Like most modern cowboy poets and cowboy singers, Charlie himself put in plenty of time in the saddle, working for a couple of the best-known outfits of the authentic cowboy era in Judith Basin country.

Less well-known is that Charlie himself was not above penning a few lines of verse along the way, and he had a little musical talent, playing guitar and banjo in the early days.

That is why, in addition to recitations by some of the country’s premiere cowboy poets, those who attend the 33rd Annual Montana Cowboy Poetry Gathering in Lewistown will also be treated to the chart-topping country songs of Suzy Bogguss, who is this year’s headliner for the event. Past headliners include some of the most prominent names in both Cowboy Poetry (Baxter Black and Red Steagall, for example) and Western Music (Ian Tyson, Michael Martin Murphey, and Riders in the Sky).

Cowboy Poetry gatherings emphasize the “Western” part of the “Country & Western” genre and so provide a mini-history lesson: one of the central tributaries flowing into the stream of modern country music happens to trace its headwaters way up on the east slope of the Rocky Mountains in Montana and Canada, at the edge of the Great Plains.

“The eastern side of the Rocky Mountains were some of the last areas to be settled,” Kuhlmann summarized, “as the cowboy era came after all the mining and so forth in the mountains and on the western side.”

In fact, the mission statement of the Montana Cowboy Poetry Gathering (a 501 [c] [3] nonprofit) is “to preserve and celebrate the history, heritage, and values of the American cowboy in the upper Rocky Mountain west.”

According to Kuhlmann, the event got its start when a “handful of Montana ranchers and poets went down together for the first Elko event in 1985 and came back thinking that Montana should put on its own event. So in 1986, the first Montana Cowboy Poetry Gathering was held in Big Timber, under the direction of Gwen Peterson, and then in 1991 moved to Lewistown, mainly because it had become so popular.”

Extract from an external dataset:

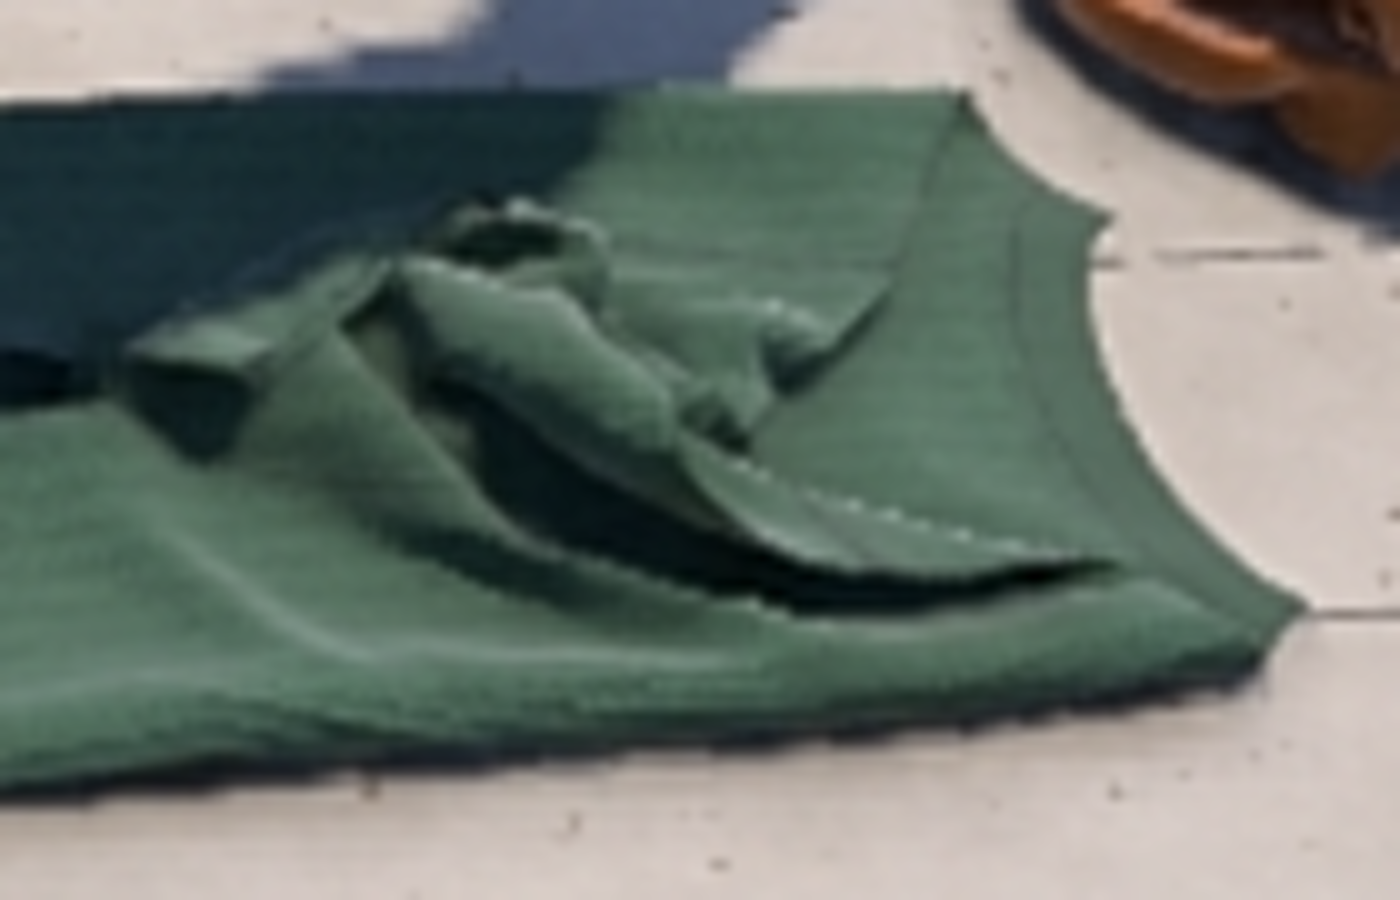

Over the course of the four-day event, attendees will be treated to dozens of musical performances and poetry readings. It will be impossible to take it all in because multiple events take place on different stages simultaneously.

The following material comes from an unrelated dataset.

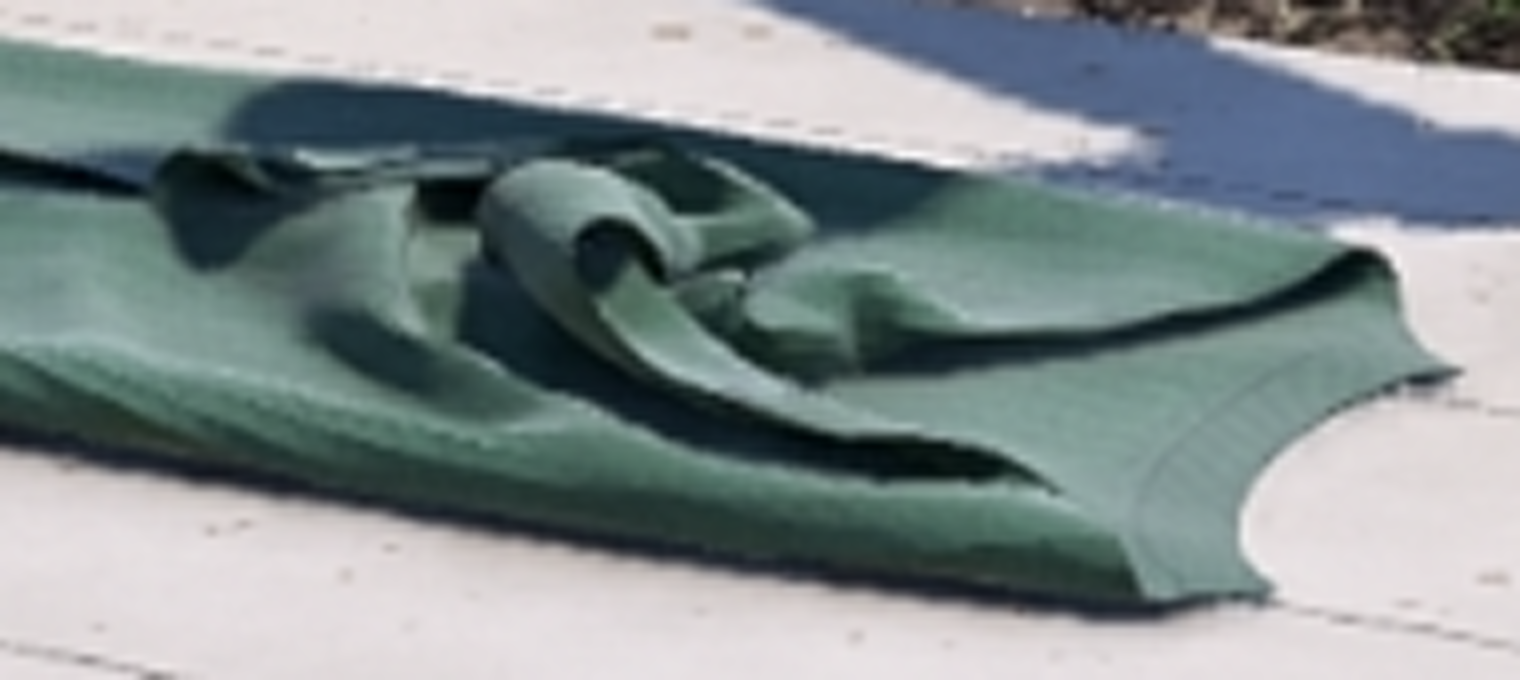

Some of the highlights will include the Friday night “Jam ‘n’ Dance,” and the traditional Sunday morning “Cowboy Church Service.” All told, the event offers more than 50 hours of family-friendly entertainment showcasing some 70 performers.

The performers themselves are the heart of the spectacle.

“These poets and musicians are the real deal,” said Kuhlmann. “Many of them actually work on ranches and speak authentically to the subject matter. They are oral historians of an important cultural heritage in Montana and the West.”

Cowboy Poetry has become, in fact, a respected subgenre of Western literature, and Kuhlmann noted Montana schoolteachers can actually earn six credits of continuing education (OPI) through the Montana Cowboy Poetry Gathering and Western Music Rendezvous. Not only that, the Gathering has earned numerous literary and arts awards and grants, including a book award this year from Humanities Montana for “encouragement of the written word in poetry.”

Academic credentials aside, Cowboy Poetry events often feature some of the most entertaining and engaging performances you are ever likely to see, and the 33rd Annual Montana Cowboy Poetry Gathering and Western Music Rendezvous in Lewistown is the state’s signature expression of the art, and one of its premiere national showcases. The celebrated Rosebud County, Mont., cowboy poet Wally McRae nailed the spirit of the Gathering in his poem, “Roundup’s Over:”

I been mashin’ them critters and brandin’ them calves
Since the wagon pulled out, back in May.
But I rolled out of my bed for the last time this year.
Work’s done. Boys, it’s time now to play.